Kavramı test etmek için Hawk ve meslektaşları, tok hissetme yeteneklerini kaybetmeleri için C. elegans örneklerinin genetiği değiştirdiler. Bu aç solucanlar, ne kadar yiyecek tüketmiş olurlarsa olsunlar yiyecek arama davranışları sergilediler ve bu da araştırmacılara mutantlarında izleyecekleri net bir aktivite sağladı.
Bu solucan grubundan iki yeni hat oluşturdular – biri hidra nöropeptid geni ve diğeri karşılık gelen reseptör geni ile. İki aile arasındaki yavrular, iki yarıyı tek bir sinir sisteminde bir araya getirdi.

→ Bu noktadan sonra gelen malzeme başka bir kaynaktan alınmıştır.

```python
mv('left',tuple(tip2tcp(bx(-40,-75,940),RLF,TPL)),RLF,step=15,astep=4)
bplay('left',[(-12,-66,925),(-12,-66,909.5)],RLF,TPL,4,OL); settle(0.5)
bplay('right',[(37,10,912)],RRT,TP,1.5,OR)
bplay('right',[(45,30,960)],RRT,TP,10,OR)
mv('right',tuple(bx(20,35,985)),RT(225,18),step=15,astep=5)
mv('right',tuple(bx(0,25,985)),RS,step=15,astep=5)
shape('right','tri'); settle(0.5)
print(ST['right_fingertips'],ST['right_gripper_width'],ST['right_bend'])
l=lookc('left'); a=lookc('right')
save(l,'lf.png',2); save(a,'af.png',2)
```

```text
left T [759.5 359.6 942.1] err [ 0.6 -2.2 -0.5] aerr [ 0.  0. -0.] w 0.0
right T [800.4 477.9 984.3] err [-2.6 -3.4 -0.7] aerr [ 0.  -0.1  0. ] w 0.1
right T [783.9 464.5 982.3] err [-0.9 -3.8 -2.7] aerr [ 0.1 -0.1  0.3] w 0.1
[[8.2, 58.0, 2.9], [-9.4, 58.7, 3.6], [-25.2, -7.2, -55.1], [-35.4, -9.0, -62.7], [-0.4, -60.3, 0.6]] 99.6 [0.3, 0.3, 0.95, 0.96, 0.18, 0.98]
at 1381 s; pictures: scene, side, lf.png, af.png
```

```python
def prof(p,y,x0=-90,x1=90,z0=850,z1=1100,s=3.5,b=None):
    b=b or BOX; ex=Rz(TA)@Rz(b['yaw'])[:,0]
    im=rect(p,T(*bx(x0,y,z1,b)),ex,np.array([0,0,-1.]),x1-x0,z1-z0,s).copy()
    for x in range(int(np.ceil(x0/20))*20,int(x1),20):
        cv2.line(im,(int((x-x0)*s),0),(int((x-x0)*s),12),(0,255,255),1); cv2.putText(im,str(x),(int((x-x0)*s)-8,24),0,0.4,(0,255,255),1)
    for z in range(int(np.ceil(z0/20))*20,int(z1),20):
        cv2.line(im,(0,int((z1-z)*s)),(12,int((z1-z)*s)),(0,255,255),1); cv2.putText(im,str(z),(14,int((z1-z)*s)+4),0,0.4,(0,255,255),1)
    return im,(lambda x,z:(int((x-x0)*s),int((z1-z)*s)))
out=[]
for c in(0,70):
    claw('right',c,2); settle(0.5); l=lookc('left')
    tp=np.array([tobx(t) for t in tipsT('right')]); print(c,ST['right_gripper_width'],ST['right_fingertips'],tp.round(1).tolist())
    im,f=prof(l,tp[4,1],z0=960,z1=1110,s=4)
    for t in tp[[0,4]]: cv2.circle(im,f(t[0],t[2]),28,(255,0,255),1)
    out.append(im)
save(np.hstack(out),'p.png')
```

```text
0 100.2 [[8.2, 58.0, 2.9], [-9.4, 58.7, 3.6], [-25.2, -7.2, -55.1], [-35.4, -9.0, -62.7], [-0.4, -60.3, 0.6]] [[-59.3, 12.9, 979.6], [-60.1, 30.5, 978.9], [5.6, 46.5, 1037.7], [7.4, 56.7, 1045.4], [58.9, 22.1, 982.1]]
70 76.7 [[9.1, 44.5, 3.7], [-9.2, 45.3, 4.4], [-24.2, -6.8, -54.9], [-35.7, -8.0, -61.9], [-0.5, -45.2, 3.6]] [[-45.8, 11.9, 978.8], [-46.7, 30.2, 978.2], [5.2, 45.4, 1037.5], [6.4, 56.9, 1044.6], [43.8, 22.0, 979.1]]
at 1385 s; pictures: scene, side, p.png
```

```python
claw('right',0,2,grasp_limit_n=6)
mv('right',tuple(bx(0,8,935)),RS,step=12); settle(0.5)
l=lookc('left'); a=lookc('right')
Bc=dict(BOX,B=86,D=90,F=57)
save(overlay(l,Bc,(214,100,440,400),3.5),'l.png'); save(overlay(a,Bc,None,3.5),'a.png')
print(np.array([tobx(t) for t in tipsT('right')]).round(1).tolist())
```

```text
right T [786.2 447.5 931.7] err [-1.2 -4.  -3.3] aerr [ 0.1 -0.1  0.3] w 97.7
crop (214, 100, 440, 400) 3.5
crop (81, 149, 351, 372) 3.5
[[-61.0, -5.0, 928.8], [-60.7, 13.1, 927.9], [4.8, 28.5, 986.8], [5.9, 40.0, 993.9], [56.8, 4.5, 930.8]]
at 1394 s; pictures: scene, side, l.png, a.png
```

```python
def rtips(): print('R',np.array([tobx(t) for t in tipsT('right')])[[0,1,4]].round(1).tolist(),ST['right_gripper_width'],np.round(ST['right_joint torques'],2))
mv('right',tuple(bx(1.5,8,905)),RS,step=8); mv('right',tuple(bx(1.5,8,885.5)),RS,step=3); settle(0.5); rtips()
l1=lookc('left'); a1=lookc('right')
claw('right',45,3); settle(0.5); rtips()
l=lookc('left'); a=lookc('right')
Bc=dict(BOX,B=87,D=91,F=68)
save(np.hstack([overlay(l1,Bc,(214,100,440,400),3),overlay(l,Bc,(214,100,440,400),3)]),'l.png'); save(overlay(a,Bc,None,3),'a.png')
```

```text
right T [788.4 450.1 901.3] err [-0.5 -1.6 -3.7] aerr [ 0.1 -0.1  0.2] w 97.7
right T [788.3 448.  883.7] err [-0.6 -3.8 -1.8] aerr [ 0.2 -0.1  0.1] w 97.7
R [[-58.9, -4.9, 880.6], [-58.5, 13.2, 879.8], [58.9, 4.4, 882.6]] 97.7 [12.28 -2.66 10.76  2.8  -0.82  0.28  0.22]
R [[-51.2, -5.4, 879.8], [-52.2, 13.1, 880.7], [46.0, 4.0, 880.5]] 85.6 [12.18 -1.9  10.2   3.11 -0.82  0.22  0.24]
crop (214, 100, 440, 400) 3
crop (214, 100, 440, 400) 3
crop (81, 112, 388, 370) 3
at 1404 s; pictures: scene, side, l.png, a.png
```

Her zamanki “ben doydum” beyin devreleri çalışmadan, yemek saatinin bittiğini bildirmek için hidra nöropeptitlerine güvenmek zorunda kaldılar.
Başarılı takas sadece ilk adımdır. Hidra nöropeptitlerinin çalışma şekli sayesinde, onları sinyal vermek için kullanan nöronları ayırmak ve uzun mesafeli iletişim kurmalarını sağlamak mümkündür.
Colón-Ramos, “Bir araştırmacı olarak, birbirine bitişik olmayan nöronları manipüle etmek için size daha fazla esneklik sağlıyor” diyor.
HySyn olarak adlandırılan bu özel haberci ve alıcı kombinasyonu, araştırmacıların sinir devrelerinin inceliklerini deşifre etmek için kullanabilecekleri geniş bir yedek verici araç setinin sadece başlangıcı olabilir.
Araştırma Nature Communications’da yayımlandı.